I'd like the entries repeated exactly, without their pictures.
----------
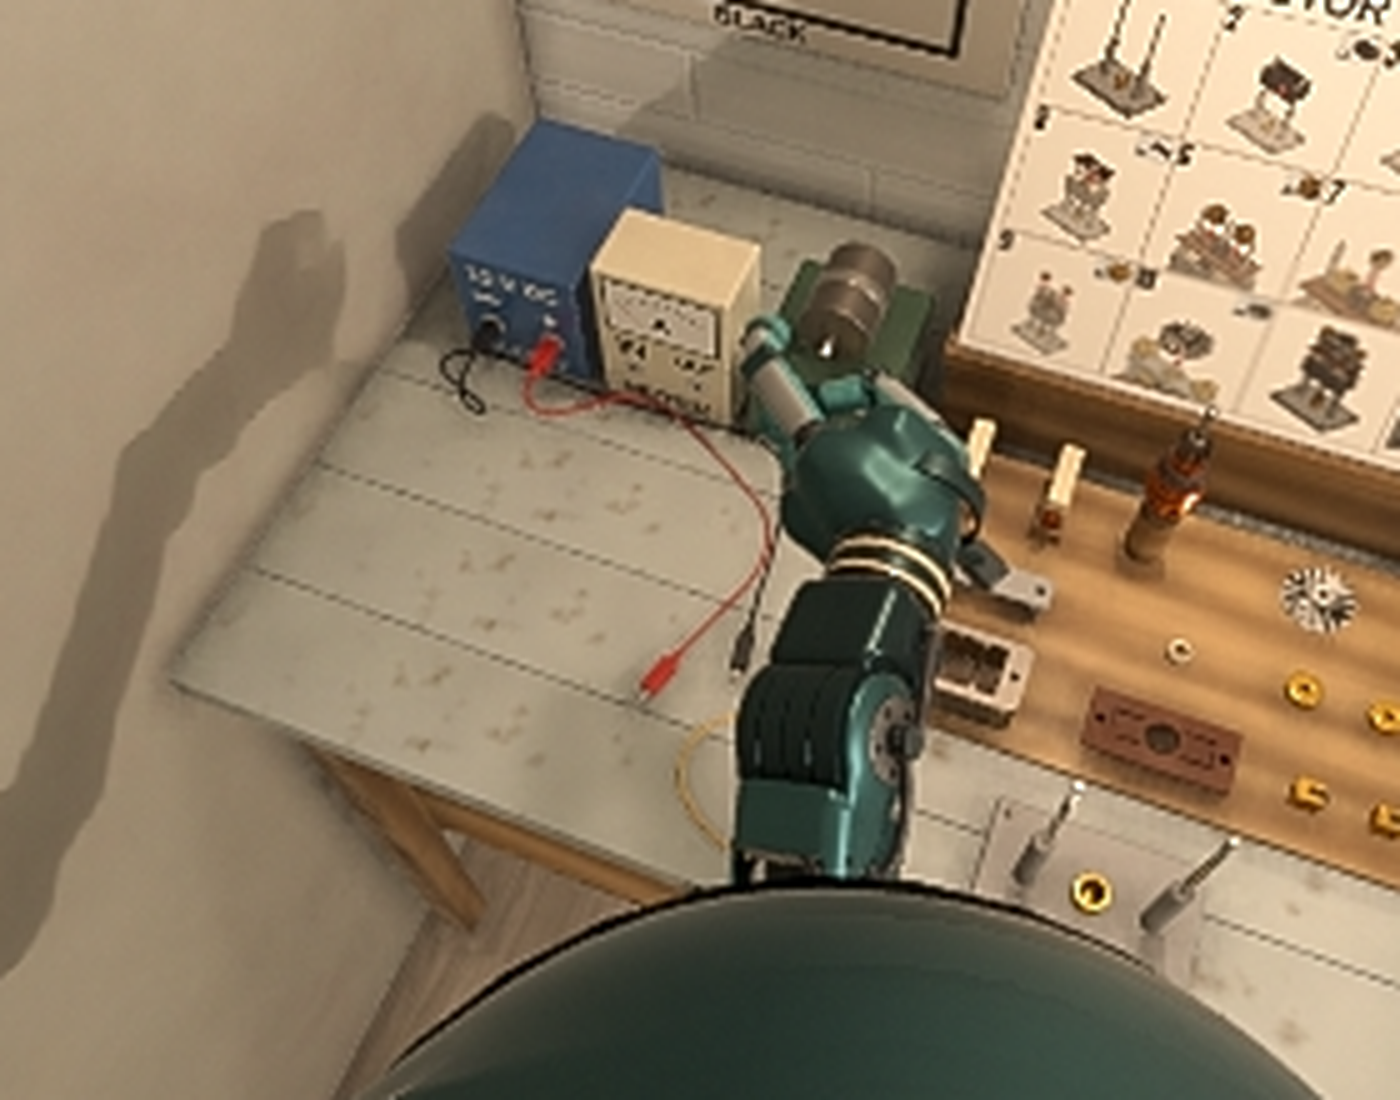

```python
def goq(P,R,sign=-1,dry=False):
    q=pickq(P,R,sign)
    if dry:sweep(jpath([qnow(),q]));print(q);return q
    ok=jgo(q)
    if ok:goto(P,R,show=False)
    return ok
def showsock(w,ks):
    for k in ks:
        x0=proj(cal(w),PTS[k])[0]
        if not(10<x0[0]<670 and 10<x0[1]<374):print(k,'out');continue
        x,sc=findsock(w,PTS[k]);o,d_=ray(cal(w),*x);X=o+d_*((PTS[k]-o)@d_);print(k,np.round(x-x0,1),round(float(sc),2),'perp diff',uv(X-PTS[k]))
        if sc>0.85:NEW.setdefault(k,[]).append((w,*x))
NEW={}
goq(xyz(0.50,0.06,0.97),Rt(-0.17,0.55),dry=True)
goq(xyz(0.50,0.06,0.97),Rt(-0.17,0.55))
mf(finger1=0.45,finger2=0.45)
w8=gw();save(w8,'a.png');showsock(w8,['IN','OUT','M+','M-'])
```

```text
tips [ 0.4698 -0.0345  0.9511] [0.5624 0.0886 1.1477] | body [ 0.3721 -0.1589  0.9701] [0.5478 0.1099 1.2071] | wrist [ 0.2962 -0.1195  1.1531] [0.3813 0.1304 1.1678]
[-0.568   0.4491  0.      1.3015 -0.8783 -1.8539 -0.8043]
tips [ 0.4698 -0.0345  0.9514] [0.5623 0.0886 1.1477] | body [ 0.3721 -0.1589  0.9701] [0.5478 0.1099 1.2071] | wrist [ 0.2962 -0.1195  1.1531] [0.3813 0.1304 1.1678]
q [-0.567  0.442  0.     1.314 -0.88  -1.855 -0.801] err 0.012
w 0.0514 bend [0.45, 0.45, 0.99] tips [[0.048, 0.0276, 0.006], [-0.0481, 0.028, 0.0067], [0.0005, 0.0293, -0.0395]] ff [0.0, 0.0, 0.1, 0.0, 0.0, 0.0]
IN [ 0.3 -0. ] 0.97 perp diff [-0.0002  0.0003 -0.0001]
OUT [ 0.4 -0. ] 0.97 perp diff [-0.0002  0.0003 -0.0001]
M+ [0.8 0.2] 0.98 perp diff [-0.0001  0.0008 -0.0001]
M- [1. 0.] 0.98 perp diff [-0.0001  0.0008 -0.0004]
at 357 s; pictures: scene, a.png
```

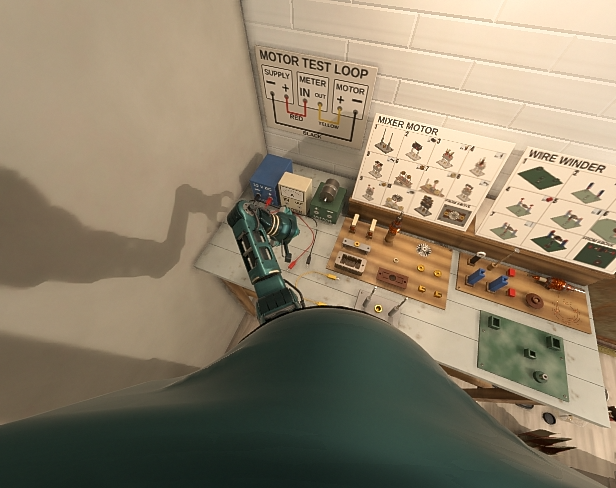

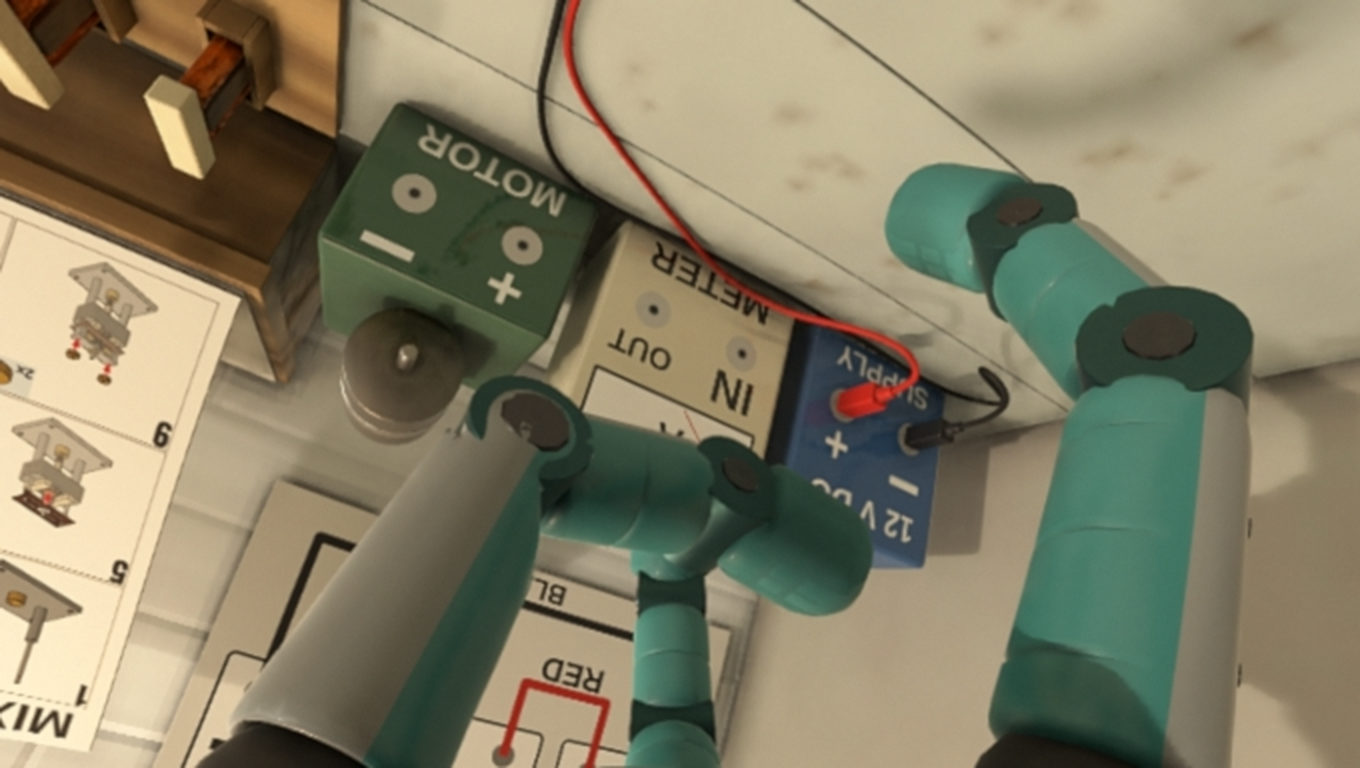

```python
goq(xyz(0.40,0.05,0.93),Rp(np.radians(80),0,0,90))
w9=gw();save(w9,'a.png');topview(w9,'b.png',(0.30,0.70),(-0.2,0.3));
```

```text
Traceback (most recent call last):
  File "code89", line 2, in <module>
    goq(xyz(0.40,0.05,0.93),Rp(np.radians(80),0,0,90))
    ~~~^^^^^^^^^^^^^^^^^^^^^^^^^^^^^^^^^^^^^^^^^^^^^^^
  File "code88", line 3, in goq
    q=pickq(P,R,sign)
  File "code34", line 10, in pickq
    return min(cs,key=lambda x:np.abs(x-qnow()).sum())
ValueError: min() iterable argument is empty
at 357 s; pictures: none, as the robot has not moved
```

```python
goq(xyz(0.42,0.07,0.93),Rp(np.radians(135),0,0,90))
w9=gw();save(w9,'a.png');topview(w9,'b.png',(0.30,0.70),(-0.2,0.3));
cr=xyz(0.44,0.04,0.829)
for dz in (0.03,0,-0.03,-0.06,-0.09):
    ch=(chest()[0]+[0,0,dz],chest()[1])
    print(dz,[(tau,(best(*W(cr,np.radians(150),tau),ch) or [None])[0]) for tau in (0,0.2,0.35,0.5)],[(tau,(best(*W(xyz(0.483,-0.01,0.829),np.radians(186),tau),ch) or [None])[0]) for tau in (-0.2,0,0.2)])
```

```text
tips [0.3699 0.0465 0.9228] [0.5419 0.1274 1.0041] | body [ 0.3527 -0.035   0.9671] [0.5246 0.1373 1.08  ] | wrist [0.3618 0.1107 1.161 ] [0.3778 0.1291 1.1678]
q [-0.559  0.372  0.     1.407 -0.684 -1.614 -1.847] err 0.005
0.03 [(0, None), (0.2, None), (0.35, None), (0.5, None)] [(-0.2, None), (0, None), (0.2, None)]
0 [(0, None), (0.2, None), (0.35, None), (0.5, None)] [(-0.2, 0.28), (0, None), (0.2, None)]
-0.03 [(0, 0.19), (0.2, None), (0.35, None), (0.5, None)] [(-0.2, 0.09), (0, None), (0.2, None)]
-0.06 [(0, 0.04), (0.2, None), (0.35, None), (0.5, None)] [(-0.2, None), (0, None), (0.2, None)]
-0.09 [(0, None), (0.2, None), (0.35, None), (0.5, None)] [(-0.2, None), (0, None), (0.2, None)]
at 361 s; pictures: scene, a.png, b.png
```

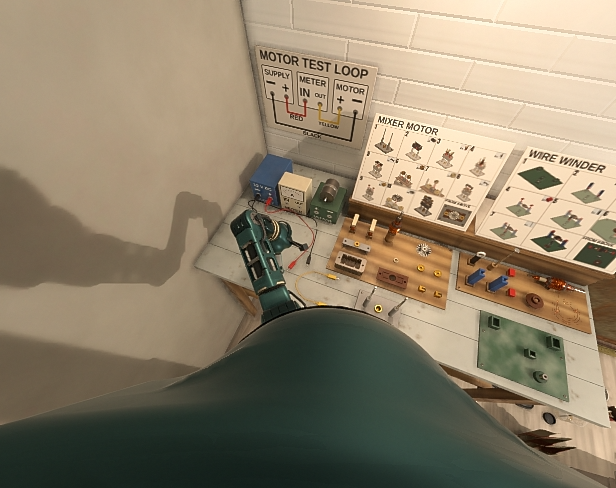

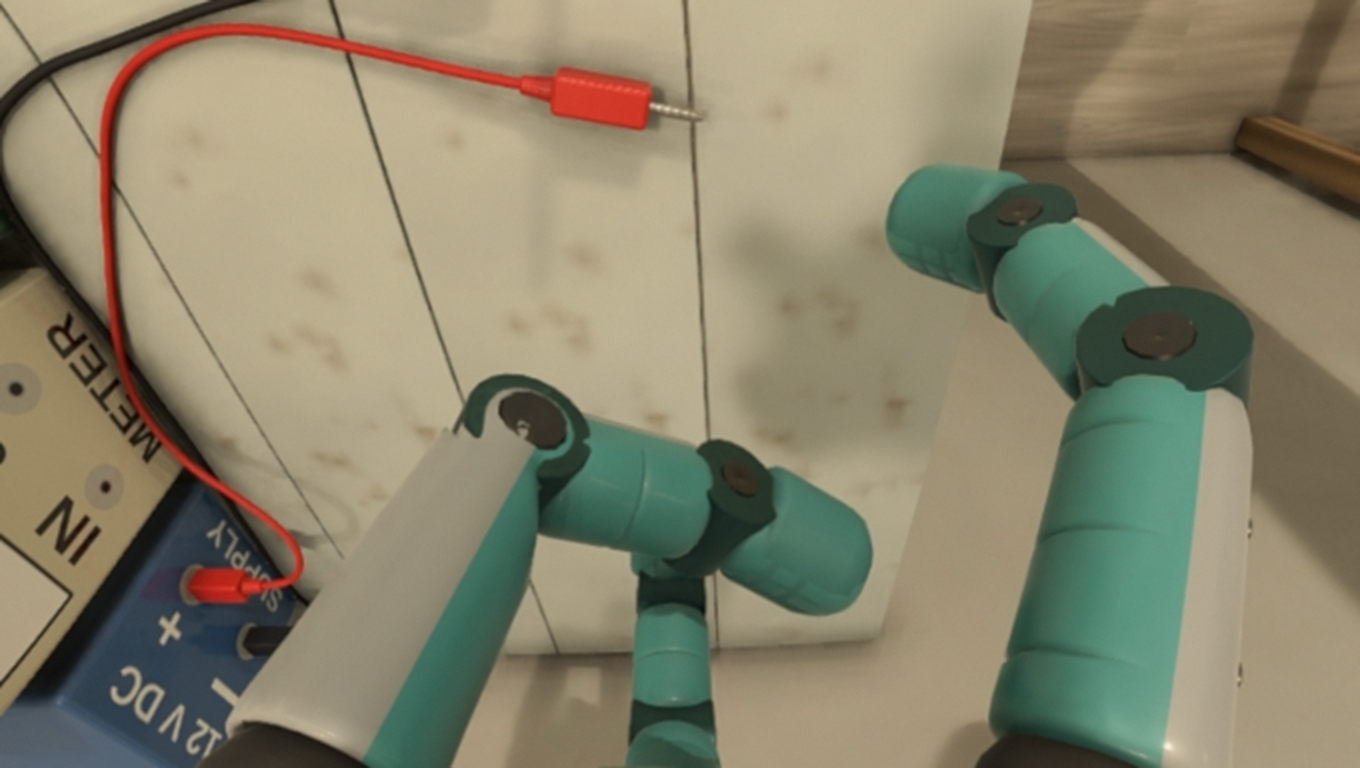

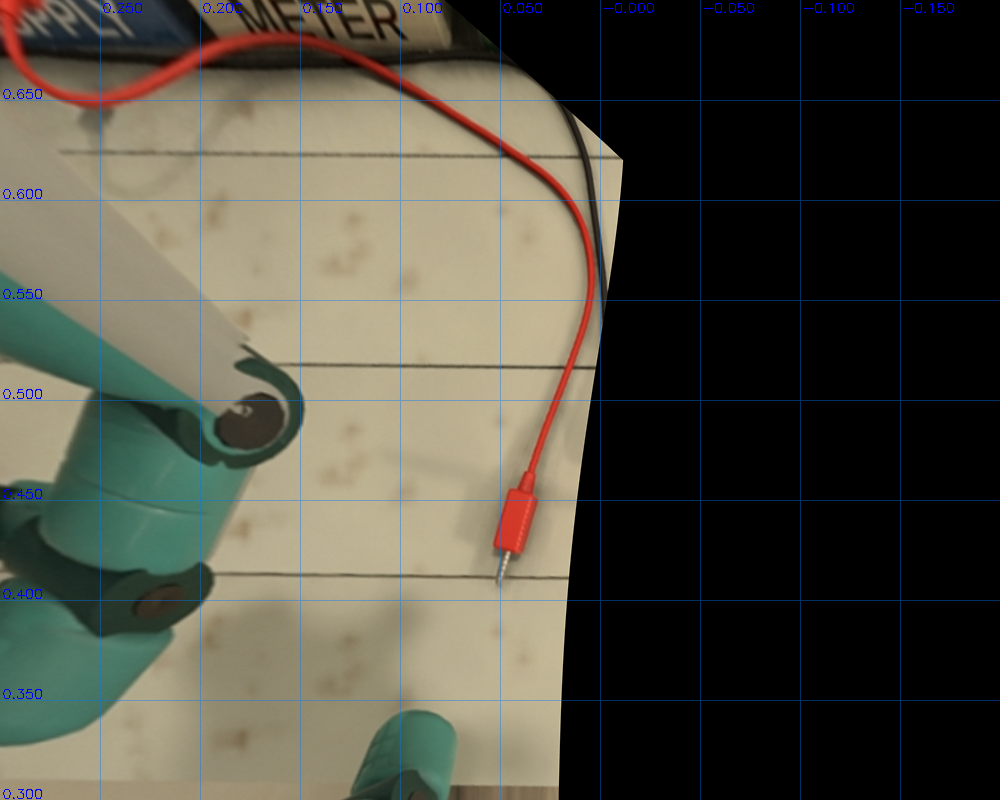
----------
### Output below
```python
def goq(P,R,sign=-1,dry=False):
    q=pickq(P,R,sign)
    if dry:sweep(jpath([qnow(),q]));print(q);return q
    ok=jgo(q)
    if ok:goto(P,R,show=False)
    return ok
def showsock(w,ks):
    for k in ks:
        x0=proj(cal(w),PTS[k])[0]
        if not(10<x0[0]<670 and 10<x0[1]<374):print(k,'out');continue
        x,sc=findsock(w,PTS[k]);o,d_=ray(cal(w),*x);X=o+d_*((PTS[k]-o)@d_);print(k,np.round(x-x0,1),round(float(sc),2),'perp diff',uv(X-PTS[k]))
        if sc>0.85:NEW.setdefault(k,[]).append((w,*x))
NEW={}
goq(xyz(0.50,0.06,0.97),Rt(-0.17,0.55),dry=True)
goq(xyz(0.50,0.06,0.97),Rt(-0.17,0.55))
mf(finger1=0.45,finger2=0.45)
w8=gw();save(w8,'a.png');showsock(w8,['IN','OUT','M+','M-'])
```

```text
tips [ 0.4698 -0.0345  0.9511] [0.5624 0.0886 1.1477] | body [ 0.3721 -0.1589  0.9701] [0.5478 0.1099 1.2071] | wrist [ 0.2962 -0.1195  1.1531] [0.3813 0.1304 1.1678]
[-0.568   0.4491  0.      1.3015 -0.8783 -1.8539 -0.8043]
tips [ 0.4698 -0.0345  0.9514] [0.5623 0.0886 1.1477] | body [ 0.3721 -0.1589  0.9701] [0.5478 0.1099 1.2071] | wrist [ 0.2962 -0.1195  1.1531] [0.3813 0.1304 1.1678]
q [-0.567  0.442  0.     1.314 -0.88  -1.855 -0.801] err 0.012
w 0.0514 bend [0.45, 0.45, 0.99] tips [[0.048, 0.0276, 0.006], [-0.0481, 0.028, 0.0067], [0.0005, 0.0293, -0.0395]] ff [0.0, 0.0, 0.1, 0.0, 0.0, 0.0]
IN [ 0.3 -0. ] 0.97 perp diff [-0.0002  0.0003 -0.0001]
OUT [ 0.4 -0. ] 0.97 perp diff [-0.0002  0.0003 -0.0001]
M+ [0.8 0.2] 0.98 perp diff [-0.0001  0.0008 -0.0001]
M- [1. 0.] 0.98 perp diff [-0.0001  0.0008 -0.0004]
at 357 s; pictures: scene, a.png
```



```python
goq(xyz(0.40,0.05,0.93),Rp(np.radians(80),0,0,90))
w9=gw();save(w9,'a.png');topview(w9,'b.png',(0.30,0.70),(-0.2,0.3));
```

```text
Traceback (most recent call last):
  File "code89", line 2, in <module>
    goq(xyz(0.40,0.05,0.93),Rp(np.radians(80),0,0,90))
    ~~~^^^^^^^^^^^^^^^^^^^^^^^^^^^^^^^^^^^^^^^^^^^^^^^
  File "code88", line 3, in goq
    q=pickq(P,R,sign)
  File "code34", line 10, in pickq
    return min(cs,key=lambda x:np.abs(x-qnow()).sum())
ValueError: min() iterable argument is empty
at 357 s; pictures: none, as the robot has not moved
```

```python
goq(xyz(0.42,0.07,0.93),Rp(np.radians(135),0,0,90))
w9=gw();save(w9,'a.png');topview(w9,'b.png',(0.30,0.70),(-0.2,0.3));
cr=xyz(0.44,0.04,0.829)
for dz in (0.03,0,-0.03,-0.06,-0.09):
    ch=(chest()[0]+[0,0,dz],chest()[1])
    print(dz,[(tau,(best(*W(cr,np.radians(150),tau),ch) or [None])[0]) for tau in (0,0.2,0.35,0.5)],[(tau,(best(*W(xyz(0.483,-0.01,0.829),np.radians(186),tau),ch) or [None])[0]) for tau in (-0.2,0,0.2)])
```

```text
tips [0.3699 0.0465 0.9228] [0.5419 0.1274 1.0041] | body [ 0.3527 -0.035   0.9671] [0.5246 0.1373 1.08  ] | wrist [0.3618 0.1107 1.161 ] [0.3778 0.1291 1.1678]
q [-0.559  0.372  0.     1.407 -0.684 -1.614 -1.847] err 0.005
0.03 [(0, None), (0.2, None), (0.35, None), (0.5, None)] [(-0.2, None), (0, None), (0.2, None)]
0 [(0, None), (0.2, None), (0.35, None), (0.5, None)] [(-0.2, 0.28), (0, None), (0.2, None)]
-0.03 [(0, 0.19), (0.2, None), (0.35, None), (0.5, None)] [(-0.2, 0.09), (0, None), (0.2, None)]
-0.06 [(0, 0.04), (0.2, None), (0.35, None), (0.5, None)] [(-0.2, None), (0, None), (0.2, None)]
-0.09 [(0, None), (0.2, None), (0.35, None), (0.5, None)] [(-0.2, None), (0, None), (0.2, None)]
at 361 s; pictures: scene, a.png, b.png
```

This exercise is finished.